Before Harlington Wood, Jr., Diane P. Wood, and Williams, Circuit Judges.

The opinion of the court was delivered by: Diane P. Wood, Circuit Judge.

On Petition for Review of Orders of the Federal Energy Regulatory Commission

Argued April 18, 2001

The petitioners in this case are small municipalities (to which we refer collectively as the Municipalities) that buy natural gas transportation services from the Natural Gas Pipeline Company of America (Natural). In 1997, Natural filed tariffs with the Federal Energy Regulatory Commission (the Commission) proposing to change the way that it allocates capacity that becomes available on its pipeline. After several rounds of negotiations and comments, the Commission issued orders approving Natural's new capacity allocation plan. The Municipalities have filed a petition for review of those orders, challenging two aspects of the plan. Although we are not unsympathetic to their concerns, we find that those concerns should be addressed during the Commission's next ratemaking proceeding regarding Natural's pipeline and were not relevant to the Commission's decision in this capacity allocation case. We therefore enforce the Commission's orders.

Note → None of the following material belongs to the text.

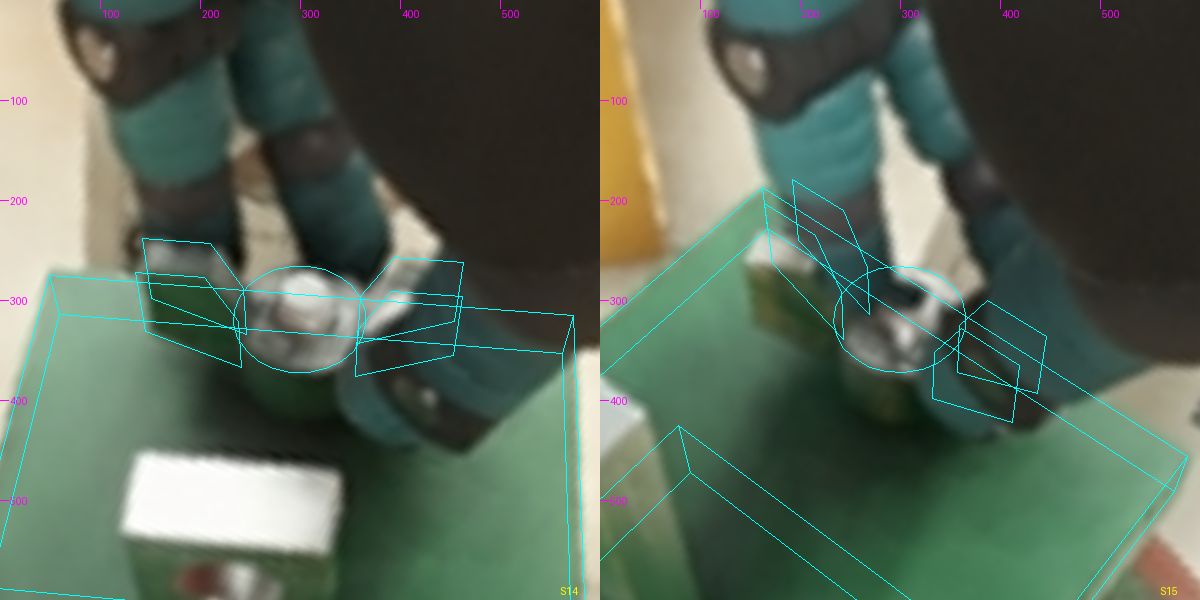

Much of our decision in this case turns on the distinction between two types of proceedings before the Commission. In a ratemaking proceeding, the Commission sets the maximum and minimum rates that a pipeline can charge its customers, essentially by determining the total cost of operation, adding a fair profit for the pipeline company, and then deciding on a fair allocation of the total costs among the pipeline's customers. The overriding policy concern in a ratemaking proceeding is to establish rates that require each customer to bear a fair and proportional share of the pipeline's costs. This case, however, does not involve ratemaking. Instead, this case involves the general terms and conditions under which Natural operates--specifically, the procedure by which it allocates available capacity on its pipeline among its customers. As we shall see, theinterests and policy goals at issue in such a proceeding differ markedly from those involved in a ratemaking case.


Before we proceed to the specific disputes before us, a bit of background on the basic concepts at issue is in order. First, a few of the issues that commonly arise in ratemaking cases are relevant here. Natural, like most other pipeline companies, sells the gas it transports to various types of customers, including industrial users, large intrastate gas companies, and the Municipalities, which in turn provide residential and small business gas service in their areas. The Municipalities are captive customers of Natural's pipeline because no other pipeline reaches their areas. Many of Natural's other customers, however, have a choice between using Natural and using competing suppliers. Because the customers' capacity needs vary widely and because some but not all of the customers are captive, determining each customer's fair share of the pipeline's fixed costs can be difficult.

Since the 1980s, the Commission has had a general policy of encouraging competition among natural gas pipelines. In furtherance of this general goal, the Commission a decade ago undertook a rulemaking procedure that resulted in Or der 636, which is its latest major policy statement on how it will set rates for interstate pipelines. See Order No. 636, FERC para. 30,939 (1992). Pipelines generally offer two basic types of service. First, pipelines sell "firm capacity," which represents a guarantee that a certain amount of gas will be available for the buyer. Second, pipelines sell interruptible service, which allows customers to buy additional gas as long as capacity is actually available on the pipeline, but does not guarantee capacity availability. In Order 636, the Commission determined that pipelines should price their services based on two-part rates, so that each customer would pay both a "reservation charge" based on the amount of firm capacity committed to the customer and a usage charge based on the actual amount of gas the customer consumed. The Commission believed this two-part structure would aid competition between pipelines, because it would reduce price distortions inherent in a one-part rate based only on consumption.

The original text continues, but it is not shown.